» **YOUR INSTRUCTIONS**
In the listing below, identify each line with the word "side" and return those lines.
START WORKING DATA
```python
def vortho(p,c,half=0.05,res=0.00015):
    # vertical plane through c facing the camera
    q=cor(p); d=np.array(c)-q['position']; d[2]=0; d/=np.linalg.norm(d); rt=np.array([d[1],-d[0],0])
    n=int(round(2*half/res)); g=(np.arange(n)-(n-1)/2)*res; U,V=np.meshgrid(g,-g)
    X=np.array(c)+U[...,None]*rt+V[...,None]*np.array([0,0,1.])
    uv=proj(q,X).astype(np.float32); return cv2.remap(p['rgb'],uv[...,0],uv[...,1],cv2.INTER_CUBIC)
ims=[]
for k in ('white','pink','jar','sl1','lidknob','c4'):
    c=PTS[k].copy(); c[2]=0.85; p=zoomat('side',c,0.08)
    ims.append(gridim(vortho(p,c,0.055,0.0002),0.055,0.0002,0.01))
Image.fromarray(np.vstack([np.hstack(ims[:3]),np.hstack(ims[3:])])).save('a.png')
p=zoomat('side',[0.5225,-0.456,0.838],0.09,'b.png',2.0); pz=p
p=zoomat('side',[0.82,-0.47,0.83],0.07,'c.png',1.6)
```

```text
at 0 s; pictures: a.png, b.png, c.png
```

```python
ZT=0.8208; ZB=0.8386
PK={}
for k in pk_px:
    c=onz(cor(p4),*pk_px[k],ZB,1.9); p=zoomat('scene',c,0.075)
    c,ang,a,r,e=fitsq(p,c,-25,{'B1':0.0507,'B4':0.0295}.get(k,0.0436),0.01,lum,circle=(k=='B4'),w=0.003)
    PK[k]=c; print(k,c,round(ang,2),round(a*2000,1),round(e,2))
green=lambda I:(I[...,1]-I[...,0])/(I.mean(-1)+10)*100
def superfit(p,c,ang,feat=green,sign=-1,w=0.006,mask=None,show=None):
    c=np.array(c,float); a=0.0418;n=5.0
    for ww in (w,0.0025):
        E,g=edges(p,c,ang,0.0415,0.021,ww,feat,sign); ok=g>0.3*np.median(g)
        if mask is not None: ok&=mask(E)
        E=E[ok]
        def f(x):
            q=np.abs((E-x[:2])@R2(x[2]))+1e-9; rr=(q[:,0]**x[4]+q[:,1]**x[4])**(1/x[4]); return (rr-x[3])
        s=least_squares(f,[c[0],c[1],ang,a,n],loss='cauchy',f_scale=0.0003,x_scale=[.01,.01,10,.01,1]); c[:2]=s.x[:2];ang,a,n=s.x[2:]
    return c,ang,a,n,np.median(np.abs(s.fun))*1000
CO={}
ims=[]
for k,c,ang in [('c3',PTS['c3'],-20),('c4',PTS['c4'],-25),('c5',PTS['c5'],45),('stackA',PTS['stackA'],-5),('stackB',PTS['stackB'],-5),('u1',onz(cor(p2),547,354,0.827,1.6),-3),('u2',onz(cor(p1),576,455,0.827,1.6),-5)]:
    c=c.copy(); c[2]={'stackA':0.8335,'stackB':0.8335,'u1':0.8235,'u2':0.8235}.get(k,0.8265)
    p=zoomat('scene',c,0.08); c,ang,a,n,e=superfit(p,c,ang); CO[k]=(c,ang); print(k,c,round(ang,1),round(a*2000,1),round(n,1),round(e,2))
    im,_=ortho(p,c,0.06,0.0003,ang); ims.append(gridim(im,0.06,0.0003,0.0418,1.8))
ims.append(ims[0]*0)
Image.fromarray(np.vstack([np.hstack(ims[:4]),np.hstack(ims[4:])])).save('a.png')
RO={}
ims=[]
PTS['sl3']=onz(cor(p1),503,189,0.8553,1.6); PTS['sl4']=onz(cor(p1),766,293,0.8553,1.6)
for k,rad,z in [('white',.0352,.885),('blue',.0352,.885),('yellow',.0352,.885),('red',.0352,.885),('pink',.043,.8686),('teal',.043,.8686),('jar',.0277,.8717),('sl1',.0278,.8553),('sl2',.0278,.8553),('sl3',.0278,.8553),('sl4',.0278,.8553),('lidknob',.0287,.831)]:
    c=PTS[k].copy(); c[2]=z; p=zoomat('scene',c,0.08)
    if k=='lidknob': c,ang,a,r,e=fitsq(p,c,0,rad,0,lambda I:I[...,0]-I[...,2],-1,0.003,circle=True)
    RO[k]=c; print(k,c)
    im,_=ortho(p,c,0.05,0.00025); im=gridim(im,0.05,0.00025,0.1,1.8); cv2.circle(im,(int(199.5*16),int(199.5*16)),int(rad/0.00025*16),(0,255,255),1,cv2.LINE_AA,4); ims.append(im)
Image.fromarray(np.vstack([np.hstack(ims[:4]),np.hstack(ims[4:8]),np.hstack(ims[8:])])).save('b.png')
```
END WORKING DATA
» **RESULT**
    c=PTS[k].copy(); c[2]=0.85; p=zoomat('side',c,0.08)
p=zoomat('side',[0.5225,-0.456,0.838],0.09,'b.png',2.0); pz=p
p=zoomat('side',[0.82,-0.47,0.83],0.07,'c.png',1.6)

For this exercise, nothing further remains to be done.